Published 11 Mar 2025 in cs.AI and cs.CL | (2503.08275v3)

Abstract: Long-form writing agents require flexible integration and interaction across information retrieval, reasoning, and composition. Current approaches rely on predefined workflows and rigid thinking patterns to generate outlines before writing, resulting in constrained adaptability during writing. In this paper we propose WriteHERE, a general agent framework that achieves human-like adaptive writing through recursive task decomposition and dynamic integration of three fundamental task types: retrieval, reasoning, and composition. Our methodology features: 1) a planning mechanism that interleaves recursive task decomposition and execution, eliminating artificial restrictions on writing workflow; and 2) integration of task types that facilitates heterogeneous task decomposition. Evaluations on both fiction writing and technical report generation show that our method consistently outperforms state-of-the-art approaches across all automatic evaluation metrics, demonstrating the effectiveness and broad applicability of our proposed framework. We have publicly released our code and prompts to facilitate further research.

Summary

  • The paper introduces WriteHERE, a framework that uses heterogeneous recursive planning to adaptively decompose long-form writing tasks.
  • It employs a state-based hierarchical task scheduling algorithm to seamlessly integrate information retrieval, reasoning, and text composition.
  • Evaluation on technical and narrative datasets demonstrates that WriteHERE outperforms existing methods in enhancing content adaptability and quality.
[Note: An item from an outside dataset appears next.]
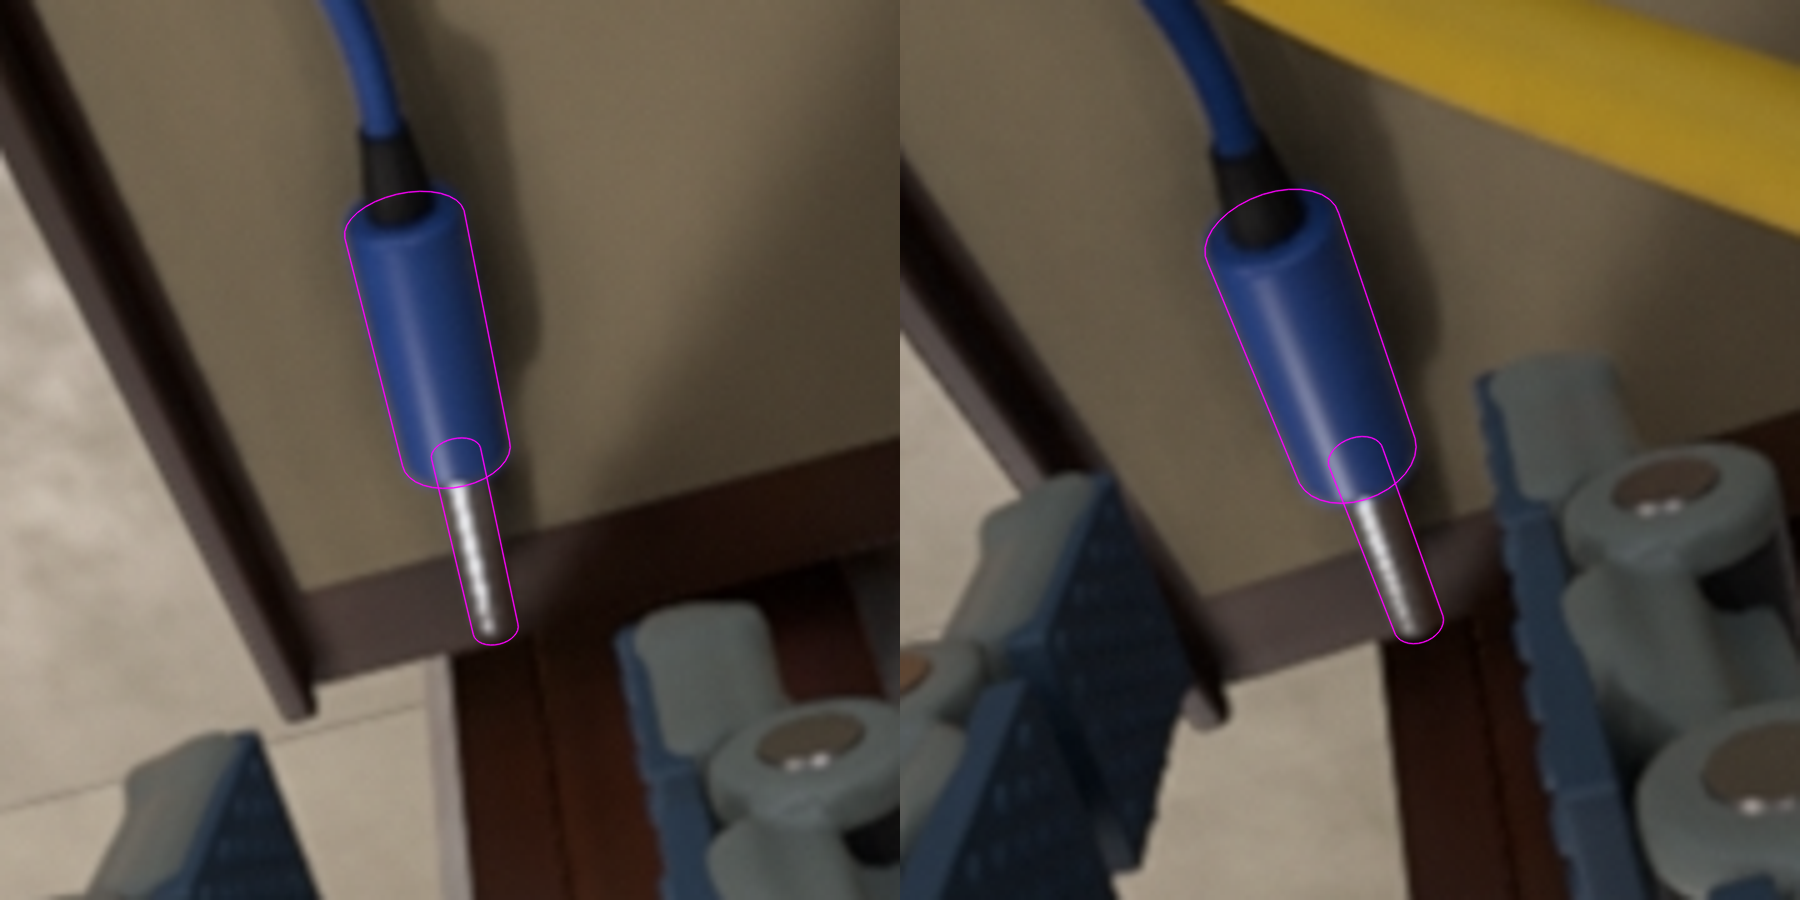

Adaptive Long-form Writing with WriteHERE

Introduction

The paper "Beyond Outlining: Heterogeneous Recursive Planning for Adaptive Long-form Writing with LLMs" (2503.08275) introduces WriteHERE, a framework designed to facilitate adaptive long-form writing by integrating retrieval, reasoning, and composition tasks. This approach transcends conventional outlining techniques, which often impose rigid writing workflows. WriteHERE instead employs heterogeneous recursive planning to manage task decomposition dynamically, enabling writing agents to adapt fluently to evolving narrative needs. Figure 1

Figure 1: Illustration of the WriteHERE framework for long-form writing. The core of the framework is a heterogeneous recursive planning mechanism that breaks down complex writing goals into primitive subtasks across three cognitive categories. The process is represented as a Directed Acyclic Graph, where a State-based Hierarchical Task Scheduling algorithm manages the adaptive interleaving of task planning and execution.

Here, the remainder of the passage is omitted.